What a magical day May 24 became.
Four of the greatest athletes in their respective sports took to the links at Medalist Golf Club in Florida, pitting Tiger Woods and Peyton Manning against Phil Mickelson and Tom Brady.
Through a downpour, these GOATs persevered. Not just for bragging rights (which went to Tiger and Peyton). Not only for our own entertainment (with cart cams and live mics on each player). Not just to jumpstart legalized sports betting (which as gone without major sports since mid-March due to the coronavirus pandemic).
On the eve of Memorial Day, these greats came together for a good cause, raising over $20 million for COVID-19 efforts.
Despite terrible playing conditions, The Match 2 became a silver lining. And it signified, potentially, that the light at the end of the tunnel is getting closer.
Now, on to the Rewind:
Louisiana sports betting one step closer
Legalized sports betting in Louisiana appears close to hitting the November ballot, although one senator’s choice to include technical additions in the bill has delayed the bill’s passage in the House.

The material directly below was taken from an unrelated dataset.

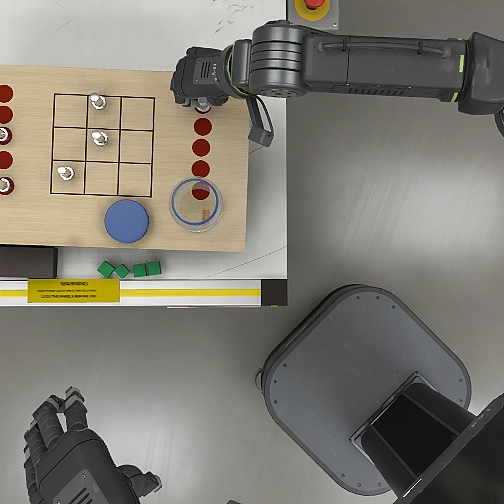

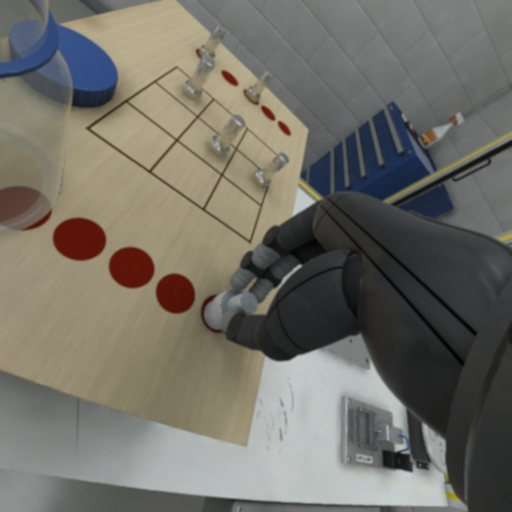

While legislation passed by a 73-23 vote, Speaker Pro Tempore Tanner Magee opted to include “participation in sports wagering … shall not be considered gambling by computer” in the bill. Such a choice would allow casinos to enter a bettor’s wager into a computer.
From here, the bill heads to the Senate, where a committee needs to sign off before sending it to the floor. The House expects to review details of a similar bill this week and could elect final passage, thus sending the bill to the November ballot.
Time is of the essence for Louisiana lawmakers, as the legislative session is scheduled to adjourn June 1.
Should parishes approve the legalization of sports betting, state lawmakers would craft additional details of the industry, such as regulations, next year.
Green-lighting regulated wagering in Louisiana would certainly provide a boost for casinos in the state, which already compete with properties in neighboring states that offer legalized sports betting.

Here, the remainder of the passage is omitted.